Rifabutin: Rifabutin may decrease the effect of atorvastatin by increasing its metabolism. Consider alternate therapy or monitor for changes in the therapeutic and adverse effects of atorvastatin if rifabutin is initiated, discontinued or dose changed.

Rifampin: Rifampin may decrease the effect of atorvastatin by increasing its metabolism. Consider alternate therapy or monitor for changes in the therapeutic and adverse effects of atorvastatin if rifampin is initiated, discontinued or dose changed.

Ritonavir: Ritonavir may increase the serum concentration of atorvastatin by decreasing its metabolism. Monitor for changes in the therapeutic and adverse effects of atorvastatin if ritonavir is initiated, discontinued or dose changed.

Saquinavir: Saquinavir may increase the serum concentration of atorvastatin by decreasing its metabolism. Monitor for changes in the therapeutic and adverse effects of atorvastatin if saquinavir is initiated, discontinued or dose changed.

Telithromycin: The macrolide antibiotic, telithromycin, may increase the serum concentration of atorvastatin by decreasing its metabolism.
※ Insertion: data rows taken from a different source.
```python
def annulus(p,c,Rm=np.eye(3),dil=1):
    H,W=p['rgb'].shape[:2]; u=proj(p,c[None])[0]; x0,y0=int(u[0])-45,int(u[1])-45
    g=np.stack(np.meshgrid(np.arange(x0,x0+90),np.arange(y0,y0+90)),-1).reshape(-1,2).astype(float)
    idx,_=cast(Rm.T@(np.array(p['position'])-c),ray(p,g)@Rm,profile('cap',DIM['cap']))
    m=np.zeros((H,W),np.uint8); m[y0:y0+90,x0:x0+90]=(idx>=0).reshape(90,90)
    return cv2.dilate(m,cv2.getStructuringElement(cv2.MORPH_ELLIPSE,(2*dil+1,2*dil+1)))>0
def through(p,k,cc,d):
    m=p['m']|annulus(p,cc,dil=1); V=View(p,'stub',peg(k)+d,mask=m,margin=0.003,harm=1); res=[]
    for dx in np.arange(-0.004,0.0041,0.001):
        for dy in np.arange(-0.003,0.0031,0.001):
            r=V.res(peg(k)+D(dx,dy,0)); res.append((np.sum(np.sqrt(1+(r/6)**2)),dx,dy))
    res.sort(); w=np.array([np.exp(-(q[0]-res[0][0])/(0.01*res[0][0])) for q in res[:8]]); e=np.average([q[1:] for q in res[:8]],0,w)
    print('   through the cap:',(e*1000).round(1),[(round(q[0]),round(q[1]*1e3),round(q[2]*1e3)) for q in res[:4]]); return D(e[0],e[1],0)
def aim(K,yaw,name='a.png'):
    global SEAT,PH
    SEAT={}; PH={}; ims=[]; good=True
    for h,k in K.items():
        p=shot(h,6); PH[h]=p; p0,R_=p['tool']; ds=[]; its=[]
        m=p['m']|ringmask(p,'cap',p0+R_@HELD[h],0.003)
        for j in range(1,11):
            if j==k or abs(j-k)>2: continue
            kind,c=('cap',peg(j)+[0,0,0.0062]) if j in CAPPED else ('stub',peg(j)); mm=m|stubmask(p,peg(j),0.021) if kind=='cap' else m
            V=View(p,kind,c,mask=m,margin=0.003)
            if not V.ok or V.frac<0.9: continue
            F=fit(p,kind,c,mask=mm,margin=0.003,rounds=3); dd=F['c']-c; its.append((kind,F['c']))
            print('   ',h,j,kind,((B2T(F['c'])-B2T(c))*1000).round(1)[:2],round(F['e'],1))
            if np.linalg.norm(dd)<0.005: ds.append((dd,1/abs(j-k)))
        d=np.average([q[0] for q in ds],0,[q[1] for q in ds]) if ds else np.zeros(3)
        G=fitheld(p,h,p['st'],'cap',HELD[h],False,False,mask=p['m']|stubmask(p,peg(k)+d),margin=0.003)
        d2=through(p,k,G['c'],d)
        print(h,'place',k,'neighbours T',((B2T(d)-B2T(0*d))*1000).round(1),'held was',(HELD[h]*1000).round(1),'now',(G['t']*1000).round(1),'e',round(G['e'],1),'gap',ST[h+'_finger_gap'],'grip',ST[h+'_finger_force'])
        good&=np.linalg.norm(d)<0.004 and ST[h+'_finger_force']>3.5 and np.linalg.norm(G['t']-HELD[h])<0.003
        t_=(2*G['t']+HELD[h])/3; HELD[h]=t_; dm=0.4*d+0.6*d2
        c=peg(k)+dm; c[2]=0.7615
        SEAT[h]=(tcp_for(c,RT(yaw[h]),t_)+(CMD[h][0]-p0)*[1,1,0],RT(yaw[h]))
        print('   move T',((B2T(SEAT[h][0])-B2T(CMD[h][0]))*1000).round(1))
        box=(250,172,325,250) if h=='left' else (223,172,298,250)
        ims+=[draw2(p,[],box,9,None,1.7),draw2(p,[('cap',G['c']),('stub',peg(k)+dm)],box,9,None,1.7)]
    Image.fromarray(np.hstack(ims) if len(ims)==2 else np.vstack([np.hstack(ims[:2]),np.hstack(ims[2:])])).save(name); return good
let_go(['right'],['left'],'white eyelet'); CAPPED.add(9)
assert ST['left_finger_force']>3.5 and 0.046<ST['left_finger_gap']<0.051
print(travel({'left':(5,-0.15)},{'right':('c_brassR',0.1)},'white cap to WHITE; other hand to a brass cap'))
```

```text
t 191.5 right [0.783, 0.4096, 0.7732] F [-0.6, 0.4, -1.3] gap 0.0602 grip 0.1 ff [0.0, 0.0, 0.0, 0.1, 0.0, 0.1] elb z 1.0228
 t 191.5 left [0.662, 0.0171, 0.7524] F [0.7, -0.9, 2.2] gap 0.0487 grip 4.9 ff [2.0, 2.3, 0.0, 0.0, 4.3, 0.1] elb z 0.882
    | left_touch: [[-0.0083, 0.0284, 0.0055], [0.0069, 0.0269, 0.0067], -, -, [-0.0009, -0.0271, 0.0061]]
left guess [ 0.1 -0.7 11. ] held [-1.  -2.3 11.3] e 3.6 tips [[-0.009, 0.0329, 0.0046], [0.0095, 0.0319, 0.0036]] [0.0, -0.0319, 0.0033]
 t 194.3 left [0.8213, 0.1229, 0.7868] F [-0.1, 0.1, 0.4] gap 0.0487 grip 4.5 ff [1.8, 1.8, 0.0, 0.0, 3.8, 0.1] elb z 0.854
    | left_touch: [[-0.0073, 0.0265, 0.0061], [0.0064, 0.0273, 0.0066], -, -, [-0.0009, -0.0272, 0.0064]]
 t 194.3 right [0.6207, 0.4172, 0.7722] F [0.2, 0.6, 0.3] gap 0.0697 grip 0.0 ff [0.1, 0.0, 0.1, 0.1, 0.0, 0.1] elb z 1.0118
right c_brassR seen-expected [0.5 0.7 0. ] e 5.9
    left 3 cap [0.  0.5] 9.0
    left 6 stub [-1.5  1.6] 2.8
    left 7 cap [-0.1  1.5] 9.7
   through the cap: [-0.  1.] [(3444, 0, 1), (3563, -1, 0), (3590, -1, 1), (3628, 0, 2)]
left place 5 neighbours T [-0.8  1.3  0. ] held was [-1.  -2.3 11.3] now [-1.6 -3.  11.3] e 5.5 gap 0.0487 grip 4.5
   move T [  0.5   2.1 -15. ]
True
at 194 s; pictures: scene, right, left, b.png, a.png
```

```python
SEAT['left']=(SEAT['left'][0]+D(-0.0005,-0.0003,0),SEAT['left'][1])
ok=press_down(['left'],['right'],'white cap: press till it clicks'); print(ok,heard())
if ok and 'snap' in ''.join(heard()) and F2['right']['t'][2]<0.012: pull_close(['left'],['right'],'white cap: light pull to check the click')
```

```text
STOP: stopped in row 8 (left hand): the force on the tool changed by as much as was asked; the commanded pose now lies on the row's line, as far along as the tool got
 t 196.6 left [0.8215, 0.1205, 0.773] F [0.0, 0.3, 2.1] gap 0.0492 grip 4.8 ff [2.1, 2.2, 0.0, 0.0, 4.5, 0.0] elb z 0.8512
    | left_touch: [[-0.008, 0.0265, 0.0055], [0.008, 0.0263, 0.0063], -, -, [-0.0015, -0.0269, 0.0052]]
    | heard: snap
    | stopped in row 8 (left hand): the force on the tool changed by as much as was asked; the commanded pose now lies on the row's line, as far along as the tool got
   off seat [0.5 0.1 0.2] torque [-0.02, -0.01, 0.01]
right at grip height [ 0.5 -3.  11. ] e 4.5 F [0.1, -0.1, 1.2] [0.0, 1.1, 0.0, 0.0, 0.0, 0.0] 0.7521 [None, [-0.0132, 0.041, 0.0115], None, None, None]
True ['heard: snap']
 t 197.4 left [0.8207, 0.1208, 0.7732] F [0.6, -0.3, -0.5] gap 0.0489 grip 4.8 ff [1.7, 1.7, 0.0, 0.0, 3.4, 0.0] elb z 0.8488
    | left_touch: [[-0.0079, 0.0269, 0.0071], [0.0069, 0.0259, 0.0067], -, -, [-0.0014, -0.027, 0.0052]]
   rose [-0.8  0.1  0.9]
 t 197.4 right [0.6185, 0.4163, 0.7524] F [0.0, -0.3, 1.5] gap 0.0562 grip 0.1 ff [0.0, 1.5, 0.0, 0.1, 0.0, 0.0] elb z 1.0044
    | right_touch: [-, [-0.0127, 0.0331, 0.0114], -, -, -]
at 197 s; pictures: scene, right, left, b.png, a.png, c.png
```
Consider alternate therapy or monitor for changes in the therapeutic and adverse effects of atorvastatin if telithromycin is initiated, discontinued or dose changed.

Tipranavir: Tipranavir, co-administered with Ritonavir, increases the adverse/toxic effects of Atorvastatin. Concomitant therapy should be avoided.

Topotecan: The p-glycoprotein inhibitor, Atorvastatin, may increase the bioavailability of oral Topotecan. A clinically significant effect is also expected with IV Topotecan. Concomitant therapy should be avoided.

Verapamil: Verapamil, a moderate CYP3A4 inhibitor, may increase the serum concentration of Atorvastatin by decreasing its metabolism. Avoid concurrent use if possible or reduce lovastatin dose during concomitant therapy. Monitor for changes in the therapeutic/adverse effects of Atorvastatin if Verapamil is initiated, discontinued or dose changed.

Voriconazole: Voriconazole, a strong CYP3A4 inhibitor, may increase the serum concentration of atorvastatin by decreasing its metabolism. Monitor for changes in the therapeutic and adverse effects of atorvastatin if voriconazole is initiated, discontinued or dose changed.